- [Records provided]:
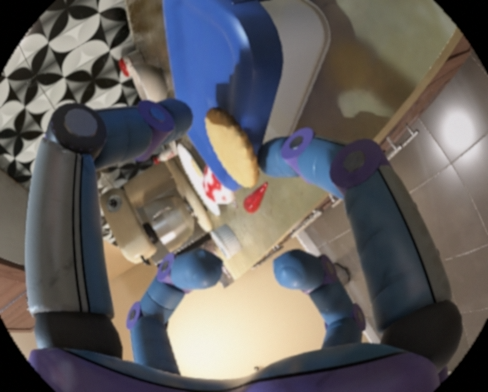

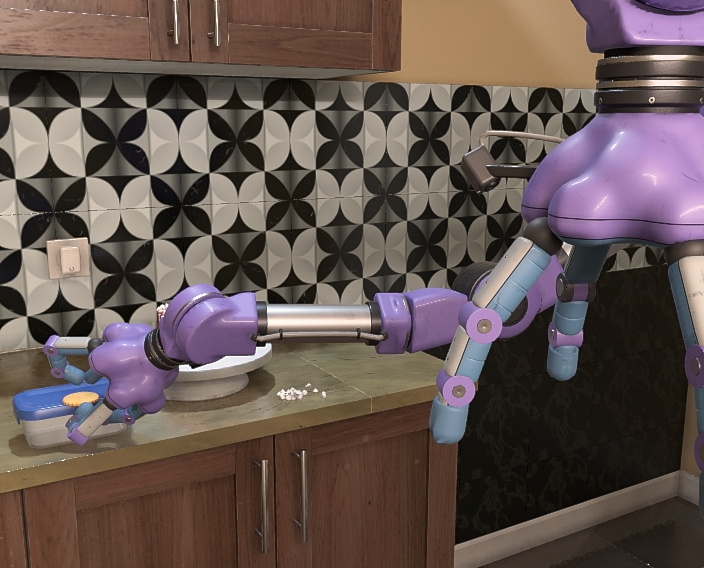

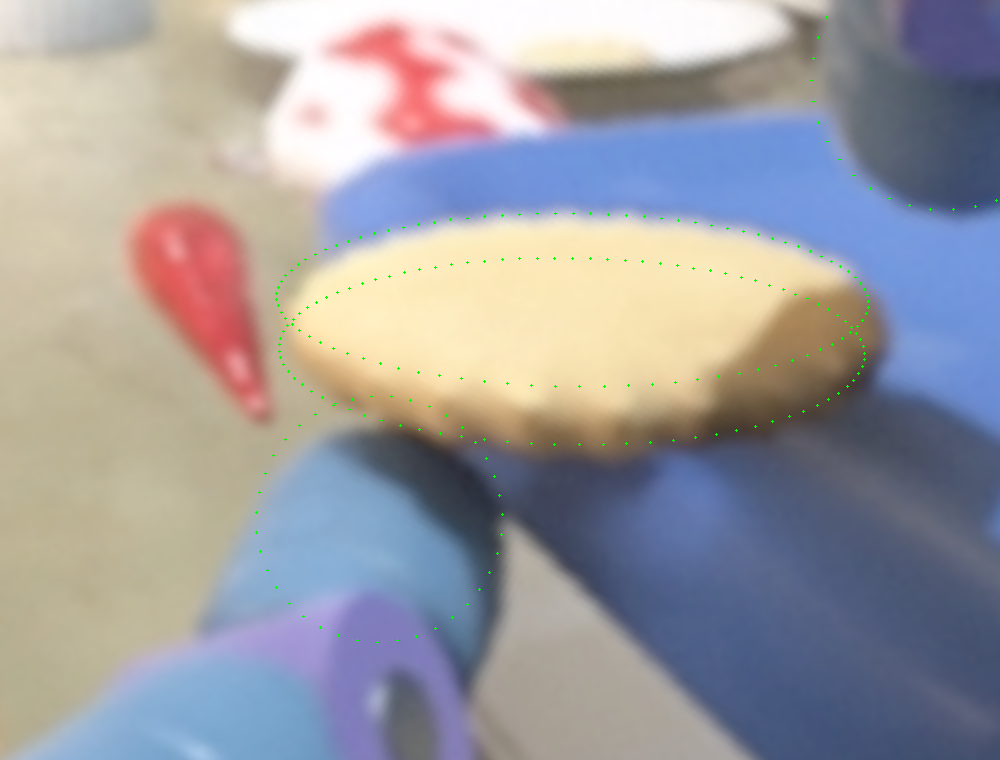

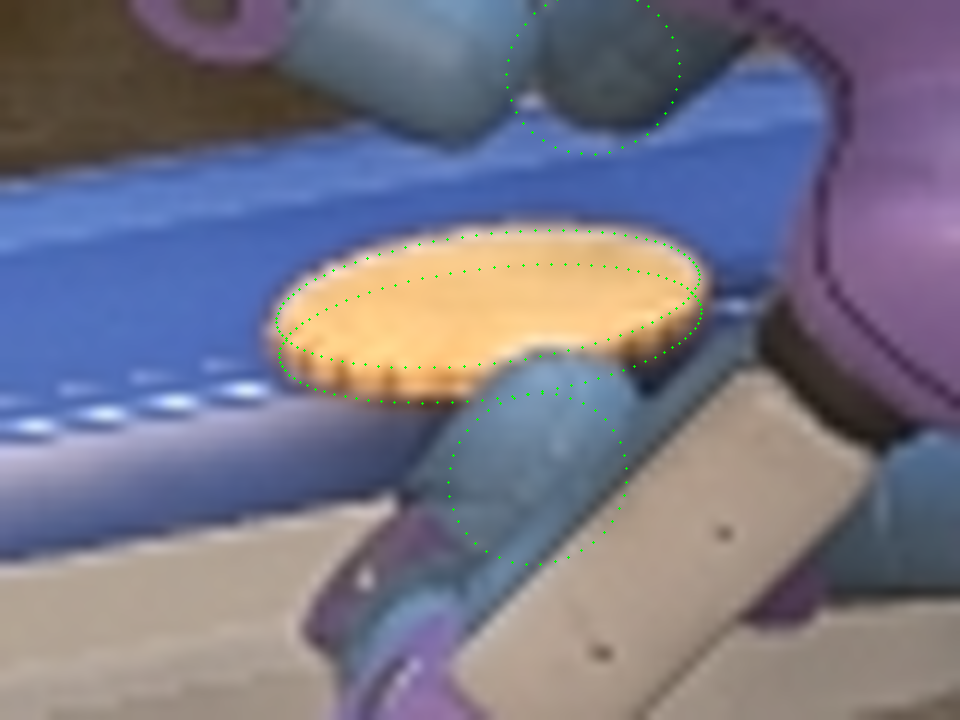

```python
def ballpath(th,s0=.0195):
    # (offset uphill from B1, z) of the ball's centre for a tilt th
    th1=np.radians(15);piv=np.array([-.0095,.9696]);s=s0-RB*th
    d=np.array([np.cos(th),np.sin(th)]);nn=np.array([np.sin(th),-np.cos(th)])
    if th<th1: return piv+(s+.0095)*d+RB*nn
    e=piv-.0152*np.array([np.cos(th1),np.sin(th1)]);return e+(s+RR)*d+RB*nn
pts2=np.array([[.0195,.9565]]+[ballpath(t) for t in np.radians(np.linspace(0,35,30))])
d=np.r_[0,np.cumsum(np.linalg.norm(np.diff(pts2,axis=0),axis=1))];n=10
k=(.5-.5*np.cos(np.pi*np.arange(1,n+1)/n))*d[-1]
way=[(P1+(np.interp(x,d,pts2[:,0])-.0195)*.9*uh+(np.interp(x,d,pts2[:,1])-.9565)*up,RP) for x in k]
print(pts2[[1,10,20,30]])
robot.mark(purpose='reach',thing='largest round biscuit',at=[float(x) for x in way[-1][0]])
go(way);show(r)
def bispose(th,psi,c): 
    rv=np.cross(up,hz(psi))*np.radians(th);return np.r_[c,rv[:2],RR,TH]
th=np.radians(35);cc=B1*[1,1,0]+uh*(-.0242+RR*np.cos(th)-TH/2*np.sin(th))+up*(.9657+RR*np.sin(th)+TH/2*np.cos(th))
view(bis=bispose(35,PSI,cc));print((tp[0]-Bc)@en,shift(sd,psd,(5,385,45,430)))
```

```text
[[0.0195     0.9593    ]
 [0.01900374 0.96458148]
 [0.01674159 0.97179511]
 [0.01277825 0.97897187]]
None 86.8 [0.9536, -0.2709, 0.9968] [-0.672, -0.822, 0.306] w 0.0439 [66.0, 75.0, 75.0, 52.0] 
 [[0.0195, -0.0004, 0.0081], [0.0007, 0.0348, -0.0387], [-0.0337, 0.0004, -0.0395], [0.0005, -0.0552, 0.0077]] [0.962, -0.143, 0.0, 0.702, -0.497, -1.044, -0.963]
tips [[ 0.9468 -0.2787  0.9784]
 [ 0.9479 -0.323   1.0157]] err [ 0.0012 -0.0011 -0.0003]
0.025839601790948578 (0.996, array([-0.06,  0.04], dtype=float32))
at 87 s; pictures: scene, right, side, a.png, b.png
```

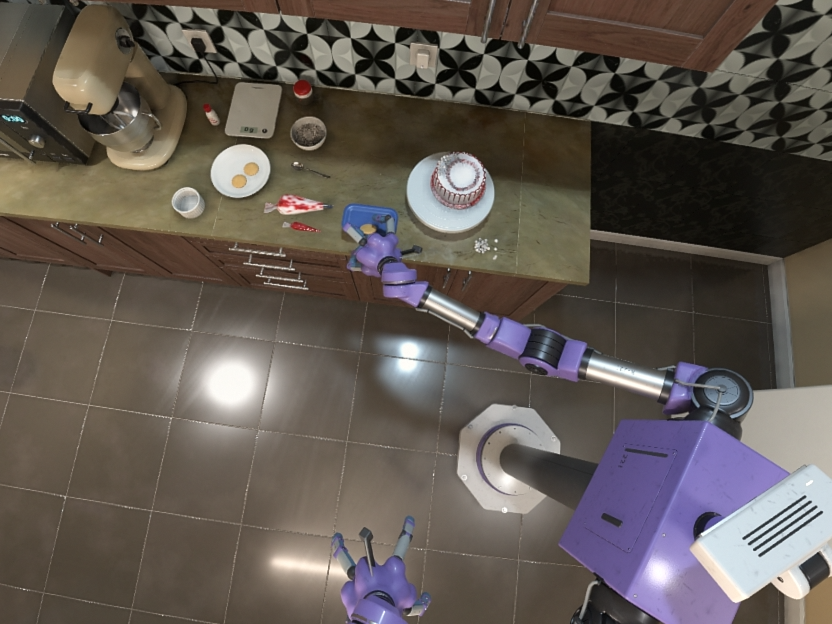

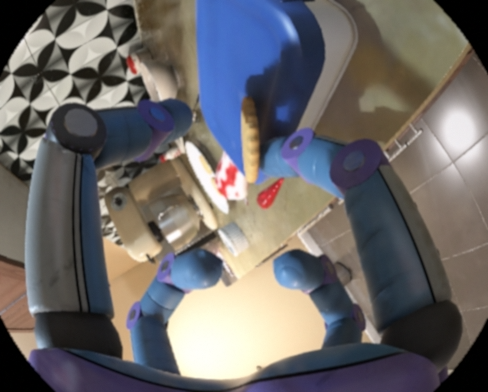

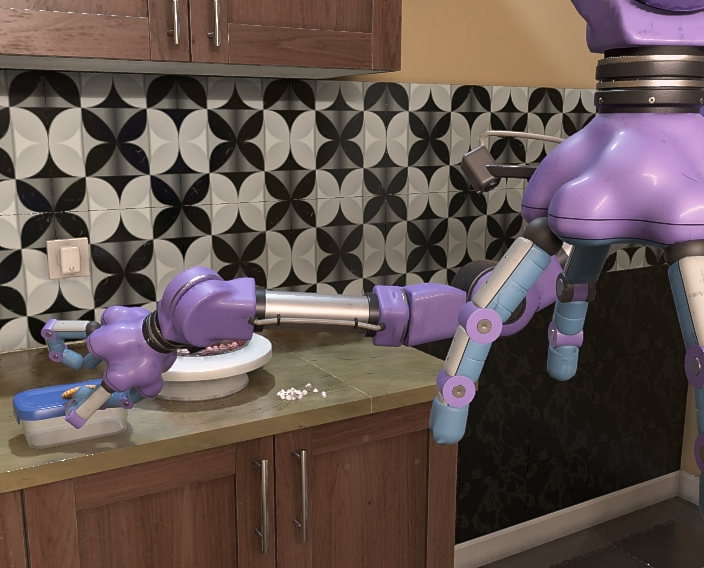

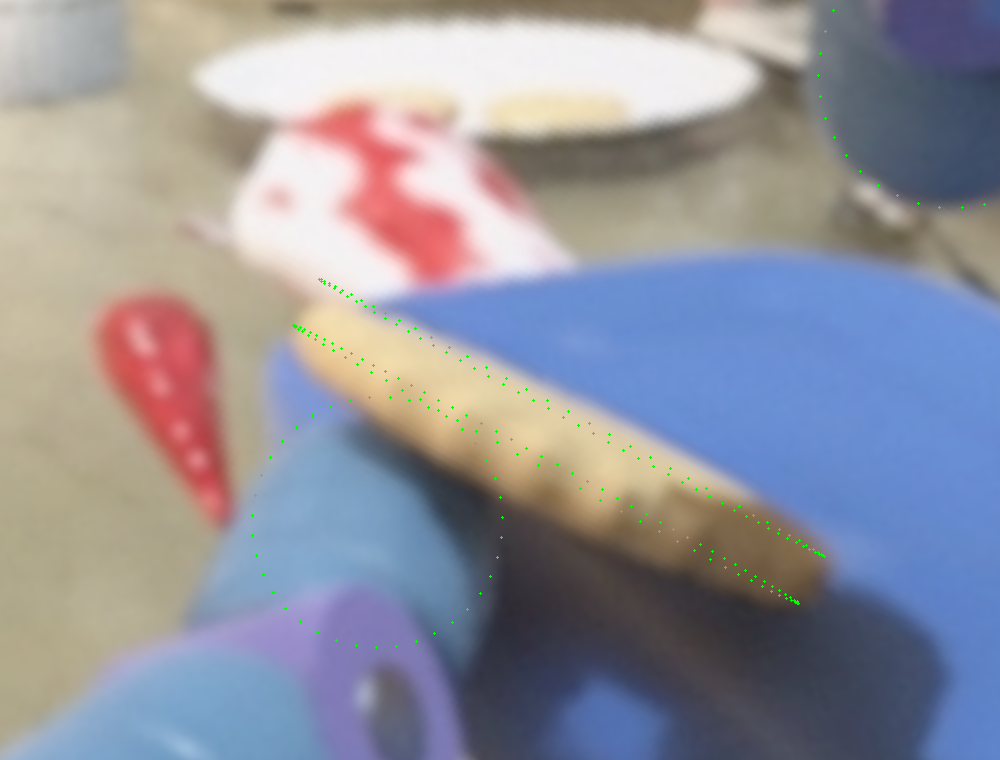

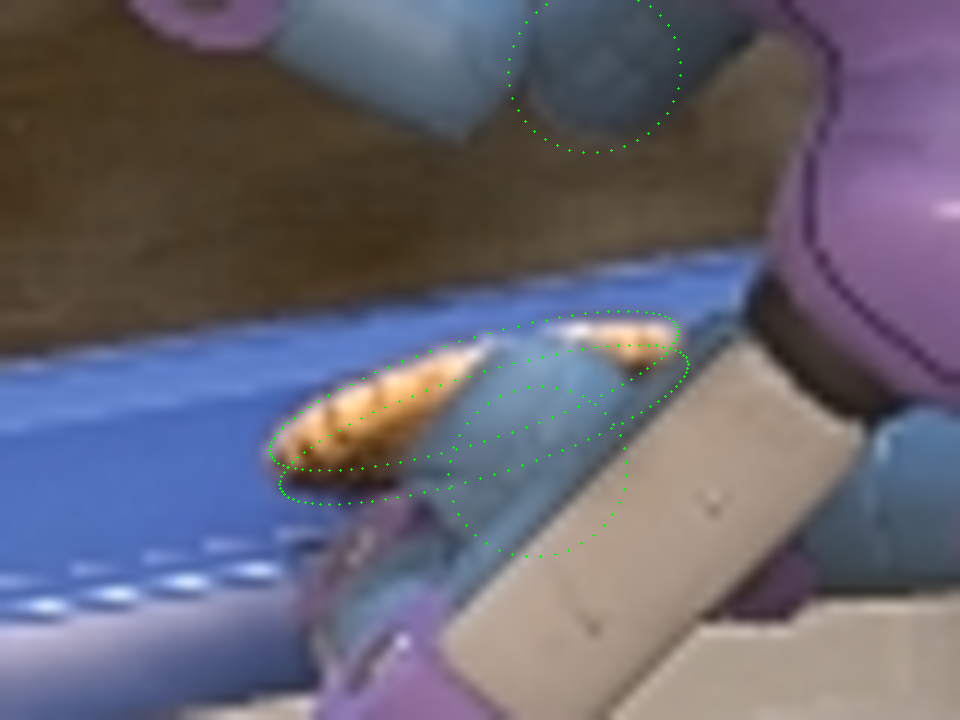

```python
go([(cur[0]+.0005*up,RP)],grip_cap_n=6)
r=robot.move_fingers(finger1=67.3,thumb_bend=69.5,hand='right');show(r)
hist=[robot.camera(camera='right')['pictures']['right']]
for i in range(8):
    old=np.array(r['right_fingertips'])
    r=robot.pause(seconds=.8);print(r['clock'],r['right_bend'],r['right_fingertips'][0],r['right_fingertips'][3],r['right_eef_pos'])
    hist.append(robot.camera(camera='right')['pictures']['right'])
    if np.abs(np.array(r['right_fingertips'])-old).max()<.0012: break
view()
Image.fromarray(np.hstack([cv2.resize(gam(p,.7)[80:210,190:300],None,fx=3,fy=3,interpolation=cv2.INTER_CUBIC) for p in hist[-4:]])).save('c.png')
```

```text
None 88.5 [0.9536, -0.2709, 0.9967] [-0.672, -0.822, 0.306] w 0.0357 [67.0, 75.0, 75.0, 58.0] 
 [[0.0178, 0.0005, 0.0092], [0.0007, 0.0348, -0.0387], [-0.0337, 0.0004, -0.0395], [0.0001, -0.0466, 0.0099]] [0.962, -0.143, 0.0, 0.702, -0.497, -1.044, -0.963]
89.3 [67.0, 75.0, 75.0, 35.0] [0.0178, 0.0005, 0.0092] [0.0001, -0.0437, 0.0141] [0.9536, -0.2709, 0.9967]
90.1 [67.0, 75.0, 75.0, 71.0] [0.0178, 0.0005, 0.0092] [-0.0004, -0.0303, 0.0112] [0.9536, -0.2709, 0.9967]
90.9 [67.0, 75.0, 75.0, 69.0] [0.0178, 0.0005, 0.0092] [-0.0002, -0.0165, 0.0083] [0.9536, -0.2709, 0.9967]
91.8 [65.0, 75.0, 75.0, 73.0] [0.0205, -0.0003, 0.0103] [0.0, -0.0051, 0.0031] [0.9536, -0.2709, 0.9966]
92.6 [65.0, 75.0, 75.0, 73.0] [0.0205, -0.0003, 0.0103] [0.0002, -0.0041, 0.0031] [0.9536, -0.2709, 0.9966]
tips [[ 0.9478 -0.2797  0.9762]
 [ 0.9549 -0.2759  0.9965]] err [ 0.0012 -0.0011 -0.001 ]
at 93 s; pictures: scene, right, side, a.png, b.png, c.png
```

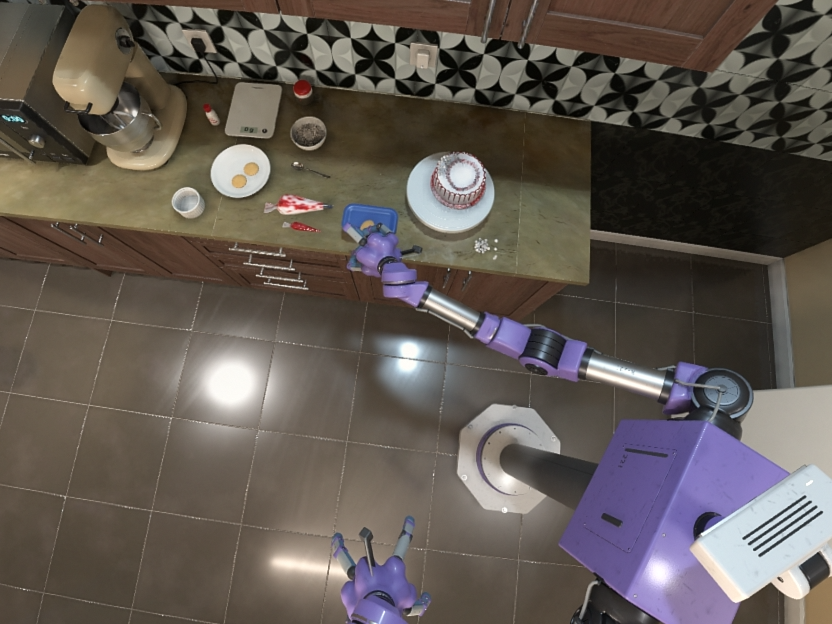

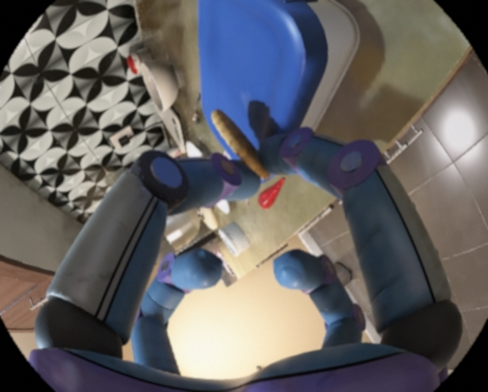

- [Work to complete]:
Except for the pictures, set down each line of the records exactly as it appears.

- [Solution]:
```python
def ballpath(th,s0=.0195):
    # (offset uphill from B1, z) of the ball's centre for a tilt th
    th1=np.radians(15);piv=np.array([-.0095,.9696]);s=s0-RB*th
    d=np.array([np.cos(th),np.sin(th)]);nn=np.array([np.sin(th),-np.cos(th)])
    if th<th1: return piv+(s+.0095)*d+RB*nn
    e=piv-.0152*np.array([np.cos(th1),np.sin(th1)]);return e+(s+RR)*d+RB*nn
pts2=np.array([[.0195,.9565]]+[ballpath(t) for t in np.radians(np.linspace(0,35,30))])
d=np.r_[0,np.cumsum(np.linalg.norm(np.diff(pts2,axis=0),axis=1))];n=10
k=(.5-.5*np.cos(np.pi*np.arange(1,n+1)/n))*d[-1]
way=[(P1+(np.interp(x,d,pts2[:,0])-.0195)*.9*uh+(np.interp(x,d,pts2[:,1])-.9565)*up,RP) for x in k]
print(pts2[[1,10,20,30]])
robot.mark(purpose='reach',thing='largest round biscuit',at=[float(x) for x in way[-1][0]])
go(way);show(r)
def bispose(th,psi,c): 
    rv=np.cross(up,hz(psi))*np.radians(th);return np.r_[c,rv[:2],RR,TH]
th=np.radians(35);cc=B1*[1,1,0]+uh*(-.0242+RR*np.cos(th)-TH/2*np.sin(th))+up*(.9657+RR*np.sin(th)+TH/2*np.cos(th))
view(bis=bispose(35,PSI,cc));print((tp[0]-Bc)@en,shift(sd,psd,(5,385,45,430)))
```

```text
[[0.0195     0.9593    ]
 [0.01900374 0.96458148]
 [0.01674159 0.97179511]
 [0.01277825 0.97897187]]
None 86.8 [0.9536, -0.2709, 0.9968] [-0.672, -0.822, 0.306] w 0.0439 [66.0, 75.0, 75.0, 52.0] 
 [[0.0195, -0.0004, 0.0081], [0.0007, 0.0348, -0.0387], [-0.0337, 0.0004, -0.0395], [0.0005, -0.0552, 0.0077]] [0.962, -0.143, 0.0, 0.702, -0.497, -1.044, -0.963]
tips [[ 0.9468 -0.2787  0.9784]
 [ 0.9479 -0.323   1.0157]] err [ 0.0012 -0.0011 -0.0003]
0.025839601790948578 (0.996, array([-0.06,  0.04], dtype=float32))
at 87 s; pictures: scene, right, side, a.png, b.png
```






```python
go([(cur[0]+.0005*up,RP)],grip_cap_n=6)
r=robot.move_fingers(finger1=67.3,thumb_bend=69.5,hand='right');show(r)
hist=[robot.camera(camera='right')['pictures']['right']]
for i in range(8):
    old=np.array(r['right_fingertips'])
    r=robot.pause(seconds=.8);print(r['clock'],r['right_bend'],r['right_fingertips'][0],r['right_fingertips'][3],r['right_eef_pos'])
    hist.append(robot.camera(camera='right')['pictures']['right'])
    if np.abs(np.array(r['right_fingertips'])-old).max()<.0012: break
view()
Image.fromarray(np.hstack([cv2.resize(gam(p,.7)[80:210,190:300],None,fx=3,fy=3,interpolation=cv2.INTER_CUBIC) for p in hist[-4:]])).save('c.png')
```

```text
None 88.5 [0.9536, -0.2709, 0.9967] [-0.672, -0.822, 0.306] w 0.0357 [67.0, 75.0, 75.0, 58.0] 
 [[0.0178, 0.0005, 0.0092], [0.0007, 0.0348, -0.0387], [-0.0337, 0.0004, -0.0395], [0.0001, -0.0466, 0.0099]] [0.962, -0.143, 0.0, 0.702, -0.497, -1.044, -0.963]
89.3 [67.0, 75.0, 75.0, 35.0] [0.0178, 0.0005, 0.0092] [0.0001, -0.0437, 0.0141] [0.9536, -0.2709, 0.9967]
90.1 [67.0, 75.0, 75.0, 71.0] [0.0178, 0.0005, 0.0092] [-0.0004, -0.0303, 0.0112] [0.9536, -0.2709, 0.9967]
90.9 [67.0, 75.0, 75.0, 69.0] [0.0178, 0.0005, 0.0092] [-0.0002, -0.0165, 0.0083] [0.9536, -0.2709, 0.9967]
91.8 [65.0, 75.0, 75.0, 73.0] [0.0205, -0.0003, 0.0103] [0.0, -0.0051, 0.0031] [0.9536, -0.2709, 0.9966]
92.6 [65.0, 75.0, 75.0, 73.0] [0.0205, -0.0003, 0.0103] [0.0002, -0.0041, 0.0031] [0.9536, -0.2709, 0.9966]
tips [[ 0.9478 -0.2797  0.9762]
 [ 0.9549 -0.2759  0.9965]] err [ 0.0012 -0.0011 -0.001 ]
at 93 s; pictures: scene, right, side, a.png, b.png, c.png
```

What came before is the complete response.